The report, signed by Brig. Gen. Laura Richardson and obtained by Danger Room, was a bombshell, shattering the DCGS-A monopoly. Less than a month later, the Army took it back. “Please ensure that any and all copies of the 25 April report are destroyed and not distributed,” (.pdf) read an email from the command. The report was replaced with a nearly-identical document (.pdf). All that was missing was the recommendation to buy Palantir.

These sorts of software wars have been going on for several years... CIDNE vs TIGR vs FusionNet, then CIDNE vs MapHT, then DCGS was supposed to make all those other systems (and their data) play nice together. Except that it doesn't matter how much data is in the system if it's too hard for the users to use it (shades of ASAS-L).

Palantir might have an easier UI, react more quickly, etc, but what should *not* be happening is that ATEC should be advocating for a specific *product*. ATEC should talk in terms of capabilities, functions, etc, but they shouldn't be advocating for one product over another, especially since it sounds like the only real comparisons here were Palantir vs DCGS-A (don't know if that was the case, since the article isn't totally clear on that point).

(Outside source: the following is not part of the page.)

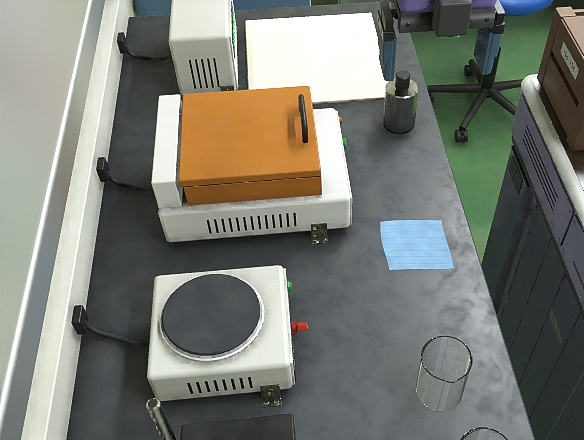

If the issue is that someone is acting as a uniformed extension of a commercial company's marketing department, then that's a very valid problem to be addressed.
If the issue is that the DoD hasn't figured out yet how to converge the tangled web of "requirements" vs capabilities vs ownership of systems vs ownership of data into a single, coherent data management strategy without weighing it down with an excess of administrative baggage, then that's tilting at 20-year-old windmills and not likely to improve any time soon.

By: Brant

1 comment:

  1. Playing devil's advocate you could look at this the other way - if ATEC talks in terms of capabilities, then the respective companies' marketing depts will spin relentlessly about how they meet those capabilities, and deliver 'solutions' regardless of how useful their product actually is. If it's simply reported that the guys on the ground find product A genuinely useful and product B a waste of space then it rather cuts through the marketing hype.
    I agree that it's a slippery issue though.